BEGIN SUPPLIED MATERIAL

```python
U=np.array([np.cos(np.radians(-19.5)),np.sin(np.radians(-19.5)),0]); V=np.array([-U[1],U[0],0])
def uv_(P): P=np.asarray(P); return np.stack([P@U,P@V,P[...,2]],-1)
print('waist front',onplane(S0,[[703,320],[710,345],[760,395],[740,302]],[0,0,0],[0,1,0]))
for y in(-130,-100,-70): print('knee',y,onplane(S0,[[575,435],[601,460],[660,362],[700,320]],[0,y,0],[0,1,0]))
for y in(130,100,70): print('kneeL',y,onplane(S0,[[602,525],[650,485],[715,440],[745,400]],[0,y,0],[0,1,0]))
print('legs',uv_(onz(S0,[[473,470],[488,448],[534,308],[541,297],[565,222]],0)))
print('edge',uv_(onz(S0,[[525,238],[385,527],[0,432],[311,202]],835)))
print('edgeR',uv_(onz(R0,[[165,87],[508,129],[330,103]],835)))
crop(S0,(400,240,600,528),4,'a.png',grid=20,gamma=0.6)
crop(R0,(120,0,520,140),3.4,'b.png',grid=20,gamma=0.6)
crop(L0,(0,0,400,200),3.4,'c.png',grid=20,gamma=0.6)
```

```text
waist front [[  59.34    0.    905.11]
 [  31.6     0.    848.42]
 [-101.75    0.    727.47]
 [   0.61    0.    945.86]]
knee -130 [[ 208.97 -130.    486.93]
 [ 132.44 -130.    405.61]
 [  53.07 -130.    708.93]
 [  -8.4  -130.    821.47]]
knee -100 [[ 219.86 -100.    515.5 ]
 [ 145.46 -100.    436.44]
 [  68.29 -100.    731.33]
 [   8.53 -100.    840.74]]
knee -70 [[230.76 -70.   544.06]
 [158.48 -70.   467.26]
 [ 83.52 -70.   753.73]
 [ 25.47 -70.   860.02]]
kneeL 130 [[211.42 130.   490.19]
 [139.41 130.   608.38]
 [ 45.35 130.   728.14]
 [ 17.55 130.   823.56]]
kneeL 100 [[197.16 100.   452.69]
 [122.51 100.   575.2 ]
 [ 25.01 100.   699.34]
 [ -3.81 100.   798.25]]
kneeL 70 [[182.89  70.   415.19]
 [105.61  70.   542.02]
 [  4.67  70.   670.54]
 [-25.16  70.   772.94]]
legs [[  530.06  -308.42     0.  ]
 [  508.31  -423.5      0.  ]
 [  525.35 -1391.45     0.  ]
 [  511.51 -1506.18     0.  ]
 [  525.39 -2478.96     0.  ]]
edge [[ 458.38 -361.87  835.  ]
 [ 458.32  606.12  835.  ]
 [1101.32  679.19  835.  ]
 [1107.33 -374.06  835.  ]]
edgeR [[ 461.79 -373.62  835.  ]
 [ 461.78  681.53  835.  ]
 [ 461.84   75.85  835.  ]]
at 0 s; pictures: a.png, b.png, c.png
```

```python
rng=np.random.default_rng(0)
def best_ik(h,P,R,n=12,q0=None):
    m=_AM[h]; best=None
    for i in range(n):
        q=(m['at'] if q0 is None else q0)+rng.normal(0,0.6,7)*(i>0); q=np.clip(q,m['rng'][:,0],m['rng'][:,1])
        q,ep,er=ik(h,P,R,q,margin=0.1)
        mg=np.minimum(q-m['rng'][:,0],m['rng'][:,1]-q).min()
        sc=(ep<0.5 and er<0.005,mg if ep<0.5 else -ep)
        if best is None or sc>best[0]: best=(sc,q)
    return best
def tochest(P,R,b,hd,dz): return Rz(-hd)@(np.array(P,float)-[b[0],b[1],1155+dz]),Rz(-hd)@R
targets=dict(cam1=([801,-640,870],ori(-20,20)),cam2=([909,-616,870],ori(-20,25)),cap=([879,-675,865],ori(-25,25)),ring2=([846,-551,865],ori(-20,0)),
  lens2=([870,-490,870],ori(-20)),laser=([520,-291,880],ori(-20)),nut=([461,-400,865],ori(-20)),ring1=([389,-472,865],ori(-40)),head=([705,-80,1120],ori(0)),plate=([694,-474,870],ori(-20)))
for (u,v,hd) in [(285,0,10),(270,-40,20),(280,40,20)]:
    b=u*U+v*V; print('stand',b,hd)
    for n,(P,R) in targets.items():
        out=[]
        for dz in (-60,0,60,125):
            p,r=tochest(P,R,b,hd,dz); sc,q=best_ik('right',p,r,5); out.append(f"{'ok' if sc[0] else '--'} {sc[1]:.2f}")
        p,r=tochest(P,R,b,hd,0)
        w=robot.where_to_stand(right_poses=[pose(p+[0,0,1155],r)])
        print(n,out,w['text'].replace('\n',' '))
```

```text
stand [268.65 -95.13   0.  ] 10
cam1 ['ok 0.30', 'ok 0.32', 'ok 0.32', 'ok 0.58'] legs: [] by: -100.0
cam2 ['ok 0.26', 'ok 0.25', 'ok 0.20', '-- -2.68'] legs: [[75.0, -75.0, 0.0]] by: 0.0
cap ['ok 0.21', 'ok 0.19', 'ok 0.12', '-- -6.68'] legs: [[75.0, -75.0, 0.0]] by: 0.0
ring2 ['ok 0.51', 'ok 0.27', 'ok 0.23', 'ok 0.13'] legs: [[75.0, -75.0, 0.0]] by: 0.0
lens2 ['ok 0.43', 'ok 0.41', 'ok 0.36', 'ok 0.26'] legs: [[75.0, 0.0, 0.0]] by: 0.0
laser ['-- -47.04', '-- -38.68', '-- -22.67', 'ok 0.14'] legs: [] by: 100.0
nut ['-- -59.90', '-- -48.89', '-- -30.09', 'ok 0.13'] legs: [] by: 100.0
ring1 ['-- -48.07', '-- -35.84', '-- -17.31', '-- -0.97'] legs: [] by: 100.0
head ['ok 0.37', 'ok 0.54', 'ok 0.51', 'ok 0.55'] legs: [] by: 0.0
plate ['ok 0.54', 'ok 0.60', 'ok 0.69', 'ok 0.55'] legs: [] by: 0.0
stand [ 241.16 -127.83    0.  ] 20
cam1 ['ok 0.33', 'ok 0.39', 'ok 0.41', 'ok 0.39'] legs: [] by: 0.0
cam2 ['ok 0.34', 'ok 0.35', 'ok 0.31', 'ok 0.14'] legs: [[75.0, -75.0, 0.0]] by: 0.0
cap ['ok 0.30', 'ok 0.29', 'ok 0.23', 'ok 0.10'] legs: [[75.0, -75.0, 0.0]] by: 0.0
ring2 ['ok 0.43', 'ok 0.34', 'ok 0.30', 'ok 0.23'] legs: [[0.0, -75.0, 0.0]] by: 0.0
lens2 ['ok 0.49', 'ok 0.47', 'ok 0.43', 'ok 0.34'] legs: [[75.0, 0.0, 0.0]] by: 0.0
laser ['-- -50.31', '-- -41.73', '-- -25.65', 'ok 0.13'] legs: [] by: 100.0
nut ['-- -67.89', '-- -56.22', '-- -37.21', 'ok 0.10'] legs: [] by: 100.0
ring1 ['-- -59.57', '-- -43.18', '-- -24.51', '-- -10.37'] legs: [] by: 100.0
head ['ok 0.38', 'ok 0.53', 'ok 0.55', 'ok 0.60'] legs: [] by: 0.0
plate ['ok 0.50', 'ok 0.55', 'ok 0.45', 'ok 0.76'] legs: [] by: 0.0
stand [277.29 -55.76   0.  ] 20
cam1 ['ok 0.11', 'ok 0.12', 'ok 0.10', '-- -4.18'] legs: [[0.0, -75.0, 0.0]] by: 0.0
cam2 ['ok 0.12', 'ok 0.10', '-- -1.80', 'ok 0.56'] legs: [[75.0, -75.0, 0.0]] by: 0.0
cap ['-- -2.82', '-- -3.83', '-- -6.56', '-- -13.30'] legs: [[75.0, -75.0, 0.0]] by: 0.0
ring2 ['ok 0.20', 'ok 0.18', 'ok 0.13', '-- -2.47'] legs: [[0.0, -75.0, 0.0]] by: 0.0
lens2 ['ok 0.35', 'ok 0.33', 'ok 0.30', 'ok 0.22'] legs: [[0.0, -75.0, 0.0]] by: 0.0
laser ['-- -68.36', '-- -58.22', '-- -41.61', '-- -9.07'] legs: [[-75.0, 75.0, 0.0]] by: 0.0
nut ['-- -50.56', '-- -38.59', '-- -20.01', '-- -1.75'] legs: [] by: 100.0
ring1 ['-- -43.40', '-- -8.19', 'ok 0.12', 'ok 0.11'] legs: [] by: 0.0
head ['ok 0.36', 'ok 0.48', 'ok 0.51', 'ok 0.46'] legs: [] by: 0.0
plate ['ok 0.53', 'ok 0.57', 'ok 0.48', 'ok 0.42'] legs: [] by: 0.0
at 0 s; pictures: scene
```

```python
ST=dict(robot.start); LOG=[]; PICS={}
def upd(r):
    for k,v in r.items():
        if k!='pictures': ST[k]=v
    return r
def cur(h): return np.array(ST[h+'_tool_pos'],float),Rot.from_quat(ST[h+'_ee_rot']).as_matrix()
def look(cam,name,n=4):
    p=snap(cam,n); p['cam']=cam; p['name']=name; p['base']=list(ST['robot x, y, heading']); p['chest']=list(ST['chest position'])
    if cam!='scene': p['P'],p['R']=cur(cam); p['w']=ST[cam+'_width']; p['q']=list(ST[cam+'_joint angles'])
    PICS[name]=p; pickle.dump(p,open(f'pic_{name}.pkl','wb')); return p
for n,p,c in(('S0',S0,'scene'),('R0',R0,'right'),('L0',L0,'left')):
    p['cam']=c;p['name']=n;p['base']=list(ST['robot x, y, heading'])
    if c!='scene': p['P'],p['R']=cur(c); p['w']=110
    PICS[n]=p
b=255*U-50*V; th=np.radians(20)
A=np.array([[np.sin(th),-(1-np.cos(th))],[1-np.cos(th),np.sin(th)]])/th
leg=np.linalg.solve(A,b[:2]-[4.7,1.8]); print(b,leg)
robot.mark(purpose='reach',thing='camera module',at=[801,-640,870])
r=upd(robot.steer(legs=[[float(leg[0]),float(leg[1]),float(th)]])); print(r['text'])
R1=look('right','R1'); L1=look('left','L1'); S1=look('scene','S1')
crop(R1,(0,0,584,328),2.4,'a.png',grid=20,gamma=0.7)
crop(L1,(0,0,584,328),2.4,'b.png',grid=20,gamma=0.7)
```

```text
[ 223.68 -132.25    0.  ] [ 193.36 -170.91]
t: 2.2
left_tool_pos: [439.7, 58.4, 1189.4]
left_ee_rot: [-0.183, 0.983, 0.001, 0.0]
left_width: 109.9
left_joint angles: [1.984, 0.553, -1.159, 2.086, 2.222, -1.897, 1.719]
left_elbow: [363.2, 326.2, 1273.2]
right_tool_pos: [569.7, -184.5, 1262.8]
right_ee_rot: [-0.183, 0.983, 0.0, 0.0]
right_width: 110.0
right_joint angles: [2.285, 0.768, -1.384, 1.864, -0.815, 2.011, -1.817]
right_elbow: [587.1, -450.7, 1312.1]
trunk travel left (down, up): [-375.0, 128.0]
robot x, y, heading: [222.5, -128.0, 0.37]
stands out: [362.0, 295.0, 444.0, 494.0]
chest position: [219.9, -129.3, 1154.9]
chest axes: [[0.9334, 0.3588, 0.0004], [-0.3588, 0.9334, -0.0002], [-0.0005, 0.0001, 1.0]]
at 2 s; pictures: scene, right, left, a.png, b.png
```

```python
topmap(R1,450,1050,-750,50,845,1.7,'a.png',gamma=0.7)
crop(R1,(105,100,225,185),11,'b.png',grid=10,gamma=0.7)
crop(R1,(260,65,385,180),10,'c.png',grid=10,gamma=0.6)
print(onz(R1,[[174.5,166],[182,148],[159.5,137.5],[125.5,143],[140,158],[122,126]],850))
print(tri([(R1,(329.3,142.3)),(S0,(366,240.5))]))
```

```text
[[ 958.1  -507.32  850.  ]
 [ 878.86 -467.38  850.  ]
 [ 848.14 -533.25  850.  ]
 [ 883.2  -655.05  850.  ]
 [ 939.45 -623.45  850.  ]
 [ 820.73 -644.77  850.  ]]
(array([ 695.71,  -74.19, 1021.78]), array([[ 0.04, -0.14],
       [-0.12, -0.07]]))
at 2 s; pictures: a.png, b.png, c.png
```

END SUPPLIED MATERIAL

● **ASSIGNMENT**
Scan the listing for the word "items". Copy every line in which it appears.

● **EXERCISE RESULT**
    for n,(P,R) in targets.items():
    for k,v in r.items():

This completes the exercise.